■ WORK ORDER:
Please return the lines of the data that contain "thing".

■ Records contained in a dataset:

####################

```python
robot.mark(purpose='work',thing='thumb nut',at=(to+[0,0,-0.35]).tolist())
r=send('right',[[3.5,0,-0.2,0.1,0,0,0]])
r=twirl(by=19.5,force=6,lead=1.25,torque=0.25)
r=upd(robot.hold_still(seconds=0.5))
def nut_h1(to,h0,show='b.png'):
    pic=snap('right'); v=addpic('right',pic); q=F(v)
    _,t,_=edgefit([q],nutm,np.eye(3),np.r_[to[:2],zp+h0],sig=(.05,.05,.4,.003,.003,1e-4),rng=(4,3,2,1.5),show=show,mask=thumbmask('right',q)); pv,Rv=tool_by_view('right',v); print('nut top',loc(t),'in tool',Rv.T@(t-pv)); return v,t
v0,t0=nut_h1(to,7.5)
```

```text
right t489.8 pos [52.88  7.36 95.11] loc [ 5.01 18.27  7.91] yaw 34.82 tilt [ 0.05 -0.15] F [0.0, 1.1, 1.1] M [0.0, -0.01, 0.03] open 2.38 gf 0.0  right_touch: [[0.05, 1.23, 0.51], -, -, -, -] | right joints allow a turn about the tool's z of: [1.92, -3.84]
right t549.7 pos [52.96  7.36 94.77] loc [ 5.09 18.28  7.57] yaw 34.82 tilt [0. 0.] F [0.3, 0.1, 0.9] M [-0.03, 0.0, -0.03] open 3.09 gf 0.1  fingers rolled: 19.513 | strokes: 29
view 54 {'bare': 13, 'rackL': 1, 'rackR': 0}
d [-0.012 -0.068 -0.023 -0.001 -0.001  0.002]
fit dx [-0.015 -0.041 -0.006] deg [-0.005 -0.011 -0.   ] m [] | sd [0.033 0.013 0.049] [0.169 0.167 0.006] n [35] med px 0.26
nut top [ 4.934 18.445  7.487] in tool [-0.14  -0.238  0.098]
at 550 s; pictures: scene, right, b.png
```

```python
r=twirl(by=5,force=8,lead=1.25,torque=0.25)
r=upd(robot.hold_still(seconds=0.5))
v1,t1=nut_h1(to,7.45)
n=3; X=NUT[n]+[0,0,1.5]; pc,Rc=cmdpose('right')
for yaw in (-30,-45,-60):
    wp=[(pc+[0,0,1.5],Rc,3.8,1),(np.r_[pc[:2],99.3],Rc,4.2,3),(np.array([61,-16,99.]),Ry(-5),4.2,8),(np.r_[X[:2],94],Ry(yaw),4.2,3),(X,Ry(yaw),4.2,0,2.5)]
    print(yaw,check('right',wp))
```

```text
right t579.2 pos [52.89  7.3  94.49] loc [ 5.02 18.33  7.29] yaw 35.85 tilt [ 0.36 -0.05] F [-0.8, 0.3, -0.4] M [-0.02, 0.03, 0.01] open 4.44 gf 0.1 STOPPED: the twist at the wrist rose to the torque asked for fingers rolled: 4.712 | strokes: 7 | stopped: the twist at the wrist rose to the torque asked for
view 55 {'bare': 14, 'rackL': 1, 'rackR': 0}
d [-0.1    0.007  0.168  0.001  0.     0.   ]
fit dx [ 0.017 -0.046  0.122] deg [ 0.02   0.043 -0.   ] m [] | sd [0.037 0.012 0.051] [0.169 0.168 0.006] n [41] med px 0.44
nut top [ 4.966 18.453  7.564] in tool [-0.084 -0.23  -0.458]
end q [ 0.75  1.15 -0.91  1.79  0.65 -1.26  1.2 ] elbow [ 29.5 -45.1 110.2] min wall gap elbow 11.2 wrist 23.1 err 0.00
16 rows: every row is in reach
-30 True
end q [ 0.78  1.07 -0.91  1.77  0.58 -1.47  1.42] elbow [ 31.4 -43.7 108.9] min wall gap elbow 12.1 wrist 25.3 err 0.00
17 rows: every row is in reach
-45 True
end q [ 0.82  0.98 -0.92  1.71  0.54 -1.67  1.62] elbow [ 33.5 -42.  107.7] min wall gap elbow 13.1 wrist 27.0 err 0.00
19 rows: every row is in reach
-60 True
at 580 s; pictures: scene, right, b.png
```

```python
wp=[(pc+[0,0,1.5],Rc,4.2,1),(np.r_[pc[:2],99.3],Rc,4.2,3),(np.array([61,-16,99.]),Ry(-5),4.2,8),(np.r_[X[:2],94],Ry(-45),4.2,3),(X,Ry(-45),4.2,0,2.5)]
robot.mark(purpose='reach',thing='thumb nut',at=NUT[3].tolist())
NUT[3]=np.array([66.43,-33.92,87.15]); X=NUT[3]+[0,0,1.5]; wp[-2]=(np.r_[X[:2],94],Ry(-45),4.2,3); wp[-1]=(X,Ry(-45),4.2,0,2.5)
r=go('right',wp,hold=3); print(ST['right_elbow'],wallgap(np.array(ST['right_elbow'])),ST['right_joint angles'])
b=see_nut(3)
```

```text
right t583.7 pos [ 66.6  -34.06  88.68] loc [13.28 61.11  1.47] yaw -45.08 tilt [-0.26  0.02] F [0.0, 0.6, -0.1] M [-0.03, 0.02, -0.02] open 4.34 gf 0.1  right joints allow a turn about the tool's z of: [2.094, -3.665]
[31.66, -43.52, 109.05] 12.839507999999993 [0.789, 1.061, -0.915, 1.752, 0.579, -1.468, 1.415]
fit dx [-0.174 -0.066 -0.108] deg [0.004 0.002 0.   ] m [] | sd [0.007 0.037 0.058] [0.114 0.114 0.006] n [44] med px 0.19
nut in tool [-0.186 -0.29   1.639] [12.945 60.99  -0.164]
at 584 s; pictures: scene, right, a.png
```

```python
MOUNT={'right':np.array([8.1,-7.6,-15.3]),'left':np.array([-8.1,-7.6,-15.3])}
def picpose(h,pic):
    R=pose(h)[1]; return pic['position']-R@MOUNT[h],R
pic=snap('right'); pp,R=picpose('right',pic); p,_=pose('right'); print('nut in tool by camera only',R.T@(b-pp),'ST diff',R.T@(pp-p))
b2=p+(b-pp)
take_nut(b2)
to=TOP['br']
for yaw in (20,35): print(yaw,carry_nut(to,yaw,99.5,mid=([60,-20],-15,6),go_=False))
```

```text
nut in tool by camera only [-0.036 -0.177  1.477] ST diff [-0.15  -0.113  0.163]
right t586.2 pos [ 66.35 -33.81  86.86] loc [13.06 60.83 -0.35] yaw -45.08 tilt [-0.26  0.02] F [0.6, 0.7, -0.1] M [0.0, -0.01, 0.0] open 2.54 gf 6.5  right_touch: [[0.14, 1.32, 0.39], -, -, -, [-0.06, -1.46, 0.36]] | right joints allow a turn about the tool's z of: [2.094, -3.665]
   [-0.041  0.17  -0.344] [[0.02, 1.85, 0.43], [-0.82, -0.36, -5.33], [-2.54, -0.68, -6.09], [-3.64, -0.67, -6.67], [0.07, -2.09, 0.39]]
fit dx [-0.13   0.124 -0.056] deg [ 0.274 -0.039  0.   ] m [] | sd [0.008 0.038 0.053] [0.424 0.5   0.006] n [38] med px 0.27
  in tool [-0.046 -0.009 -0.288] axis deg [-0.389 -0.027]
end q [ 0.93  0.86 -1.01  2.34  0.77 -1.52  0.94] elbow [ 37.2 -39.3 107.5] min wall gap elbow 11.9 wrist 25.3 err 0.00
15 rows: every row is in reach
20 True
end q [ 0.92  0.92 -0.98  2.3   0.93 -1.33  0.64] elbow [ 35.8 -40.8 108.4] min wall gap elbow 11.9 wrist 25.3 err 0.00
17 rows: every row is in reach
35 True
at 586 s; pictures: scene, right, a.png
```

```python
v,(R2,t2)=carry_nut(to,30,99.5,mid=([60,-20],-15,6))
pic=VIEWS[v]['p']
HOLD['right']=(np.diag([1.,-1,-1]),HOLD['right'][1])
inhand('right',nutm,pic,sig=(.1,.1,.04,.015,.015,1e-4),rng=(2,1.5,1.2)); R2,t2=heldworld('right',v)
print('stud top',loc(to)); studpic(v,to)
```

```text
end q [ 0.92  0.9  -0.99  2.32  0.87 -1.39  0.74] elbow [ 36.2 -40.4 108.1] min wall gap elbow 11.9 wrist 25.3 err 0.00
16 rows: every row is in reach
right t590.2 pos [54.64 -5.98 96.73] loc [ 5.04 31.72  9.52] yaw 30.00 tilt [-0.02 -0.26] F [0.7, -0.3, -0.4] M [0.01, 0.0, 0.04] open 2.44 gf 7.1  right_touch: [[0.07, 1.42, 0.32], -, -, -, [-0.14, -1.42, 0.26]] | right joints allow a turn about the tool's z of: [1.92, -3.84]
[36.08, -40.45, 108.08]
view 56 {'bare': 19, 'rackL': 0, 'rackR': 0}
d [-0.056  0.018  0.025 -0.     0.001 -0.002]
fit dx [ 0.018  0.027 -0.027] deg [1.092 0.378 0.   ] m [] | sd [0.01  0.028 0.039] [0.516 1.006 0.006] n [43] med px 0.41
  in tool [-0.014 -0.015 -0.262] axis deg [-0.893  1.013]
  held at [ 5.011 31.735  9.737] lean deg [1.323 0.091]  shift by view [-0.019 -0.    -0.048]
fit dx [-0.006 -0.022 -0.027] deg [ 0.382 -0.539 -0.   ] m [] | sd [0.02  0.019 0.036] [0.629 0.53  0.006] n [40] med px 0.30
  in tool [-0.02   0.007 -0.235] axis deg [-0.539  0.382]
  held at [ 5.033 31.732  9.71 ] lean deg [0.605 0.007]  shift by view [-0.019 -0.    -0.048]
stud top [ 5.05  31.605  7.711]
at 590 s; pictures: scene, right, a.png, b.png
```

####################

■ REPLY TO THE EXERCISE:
robot.mark(purpose='work',thing='thumb nut',at=(to+[0,0,-0.35]).tolist())
robot.mark(purpose='reach',thing='thumb nut',at=NUT[3].tolist())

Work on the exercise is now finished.